O ministro do STF (Supremo Tribunal Federal) Alexandre de Moraes manteve a prisão domiciliar de Jair Bolsonaro, mas impôs novas e severas restrições ao ex-presidente nesta sexta-feira (17). A decisão veio após a defesa de Bolsonaro alegar que ele desconhecia que o senador Flávio Bolsonaro (PL) divulgaria publicamente uma carta nas redes sociais, argumento que foi integralmente rejeitado pelo magistrado. A analista de Política da CNN Jussara Soares comenta o tema ao CNN Prime Time.
Segundo Jussara, Moraes rejeitou totalmente a hipótese de Jair Bolsonaro não saber o que seria feito com a carta entregue ao filho. Na carta, Jair designava Flávio como seu porta-voz.
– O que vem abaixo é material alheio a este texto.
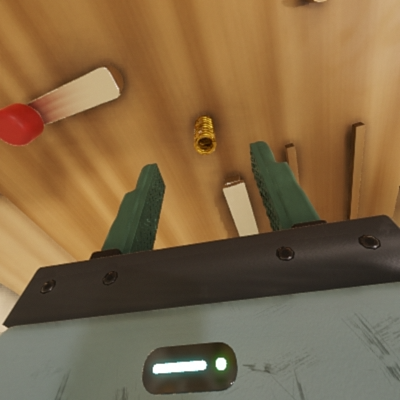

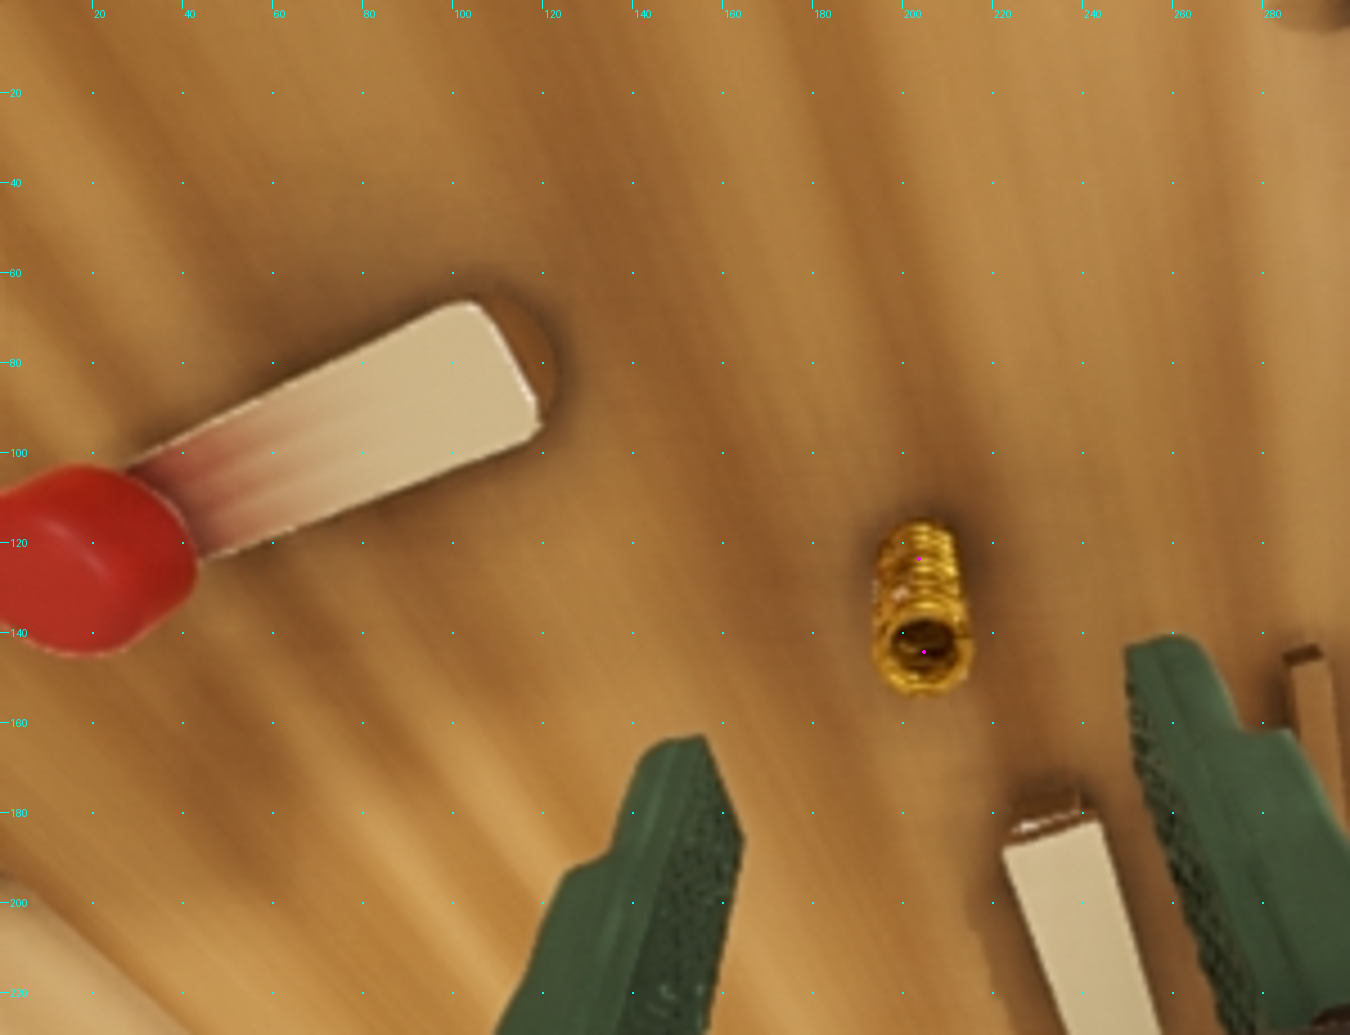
O magistrado destacou que já havia uma restrição expressa impedindo o ex-presidente de se manifestar nas redes sociais, seja pessoalmente ou por meio de terceiros. O fato de Flávio ter lido a carta publicamente após uma visita ao pai foi considerado um ponto decisivo na decisão.
Novas restrições impostas
Com a nova decisão, Jair Bolsonaro ficará com todas as visitas restritas por 30 dias, com exceção de advogados, médicos e fisioterapeutas. Visitas de cunho político-eleitoral estão totalmente proibidas até o fim das eleições, explica a analista.
A restrição de 90 dias para as visitas de Flávio Bolsonaro, imposta anteriormente, foi mantida. Vale lembrar que Flávio utilizava o período reservado à defesa para visitar o pai e tratar de questões políticas — prática que agora está vedada.
A decisão foi descrita como extremamente dura, com o magistrado classificando de “patética” a alegação de que as restrições temporárias de visitas acarretariam a incomunicabilidade de Jair Bolsonaro.
Impacto eleitoral e na campanha de Flávio Bolsonaro
A decisão ocorre a menos de uma semana da Convenção Nacional do PL, prevista para o dia 25 de julho, que deve oficializar a candidatura de Flávio Bolsonaro à presidência da República.
Segundo Jussara Soares, o momento é crítico para a campanha, que ainda precisa fechar palanques, definir apoios e escolher o vice. Com o isolamento ampliado de Jair Bolsonaro, o contato direto dele se limita agora a advogados, filhos nos dias de visita permitidos e à ex-primeira-dama Michele Bolsonaro, que reside com ele.
A analista apontou ainda que a decisão deve acirrar os ânimos dentro da campanha de Flávio. Uma ala que defendia um tom mais moderado e aproximação com o Judiciário pode perder espaço para o grupo que prega uma postura mais radical em relação ao Supremo Tribunal Federal.
A equipe jurídica de Flávio deve contestar a proibição de qualquer manifestação de Jair por qualquer meio, fazendo comparações com restrições impostas a outros réus em situações anteriores, como argumento de que não haveria equilíbrio nas decisões de Moraes.